それにしても、あんな夢見るなんて、深層心理で、アタシは機皇帝に脅威を感じてる………多分そう言う事なんでしょうね――

「そう言えば、鬼柳とクロウは?其れとニコとウェストもお出かけ?」

「鬼柳とクロウは仕事だ。ニコとウェストは、龍可と龍亞と一緒に出掛けて行った――カードショップでミニ大会に出場するそうだ。
 で、今日は俺は試合なしのオフなのでな、此処に居たと言う訳だ。」


そうなんだ。
さてと、此れで良し!こっち向いても良いわよジャック。


「マッタク、少しは女性としての恥じらいと言うか慎みも持て。……ふむ、ちゃんと着替えたのか。
 矢張り、お前はそのライダースーツ姿が良く似合うが――偶にはこう、着飾ってお洒落してみようとかは考えんのか、年頃の少女らしく。」

「こう言っちゃなんだけど、お洒落に興味ないのよアタシ。
 サテライト送りになる前から、衣服はジーパンとTシャツ数枚と、後は冬用の上着が数着あるだけだったからね?序に、サテライトに行ってからは、
 いっつもライダースーツで過ごしてたから、此れが当たり前になっちゃったし……大体、アタシがギャル的に着飾ってるの想像できる?」

「……其れは……出来んな。
 まぁ、この話題は置いておくとしてだ――あれほどの大声を上げるとは、其れだけの夢でも見たのか?」


あ……うん、夢の中でデュエルをしてたんだけど、起死回生を狙ってシルバー・ウィンドをシンクロ召喚したら、相手が突然ゴーストに変わって、カウ
ンターで『機皇帝ワイゼル』を召喚して、シルバー・ウィンドを吸収しようとしたのよ……其処で目が覚めたって訳。


「夢の中で機皇帝と…」

「勿論負ける心算は無いけど、今のデュエル界のトップ2として君臨してるシンクロとエクシーズに対してのアンチカードである機皇帝に、アタシは潜
 在的に脅威を感じているのかもしれないわ……ちょっと、情けない話だけどね。」

「……そんな事は無かろう。俺達の中で、機皇帝と直接戦ったのはお前だけで、実際に対峙して居ない俺達とは感じた脅威は段違いな筈だ。
 最終的に勝ったとは言え、シンクロを吸収する能力を直に味わったのだから、其れを脅威に思うのは寧ろ当然の事――大事なのは、その脅威に
 対して、次に戦う事になった時にどう対処するか、如何にして勝利するかを考える事だ!」


其れはそうなんだけど、現状では幾ら考えても対抗策がその場凌ぎにしかならないのよ。
例えば、効果にチェーンしてバスター・モードを発動すれば、機皇帝の効果を躱す事は出来るけど、その後のシンクロはやり辛いのは変わらない。
シンクロを解除して、チューナーと非チューナーに分離しても、ステータスの低さから、機皇帝を突破するには至らないのよ、アタシのデッキだと。

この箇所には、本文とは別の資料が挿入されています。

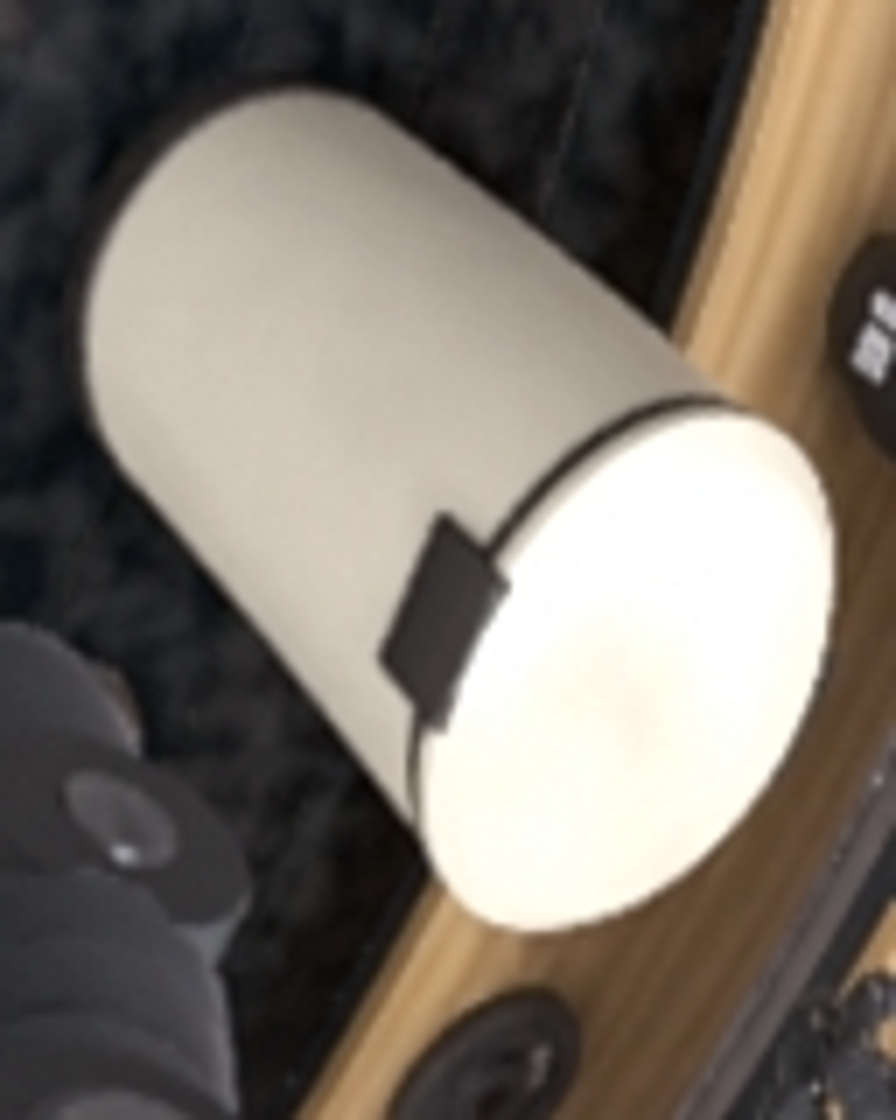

例えばジャックなら、仮に機皇帝を召喚されて、シンクロモンスターを吸収されても、レッド・デーモンさえ吸収されなければ、レッド・デーモンの効果
で、機皇帝をパーツごと纏めて吹き飛ばす事が出来るんだけど、誰もが其れが出来る訳じゃないからさ。


「成程な……だが、お前ならば、何れ完全な機皇帝対策を見つける事だろう。
 お前は、絶対王者たる俺の白星街道を唯一阻んだ最強のデュエリストだからな?機皇帝に屈する事など、この俺が絶対に許さんぞ?」

「今は未だ答えは見えないけど、屈する心算なんて毛頭ないわよジャック?
 アタシは『無敵女王』にして『解錠覇王』、如何にアンチSXの機皇帝だからって、負けてやる心算は更々ないから安心しなさい?」

「ふ……そう来なくてはな。
 さてと、其れでは一緒に出掛けないか遊里?特に今日は予定もないのだろう?」


へ?特にないけど、出掛けるって何処に?


「龍可と龍亞とニコとウェストが参加してる、ショップのミニ大会にサプライズとして行ってみようと思ってな?
 大会の上位2名がタッグを組んで、俺とお前のタッグとエキシビジョンタッグデュエルを行う……中々良いサプライズだとは思わんか?」

「……良いね其れ。」

「だろう?
 今夜はWRGP開催前のプレミアムイベントもある、その前に一デュエルと言うのも悪くないからな。」


其れは悪くないわ♪
それじゃあ、早速行きますか!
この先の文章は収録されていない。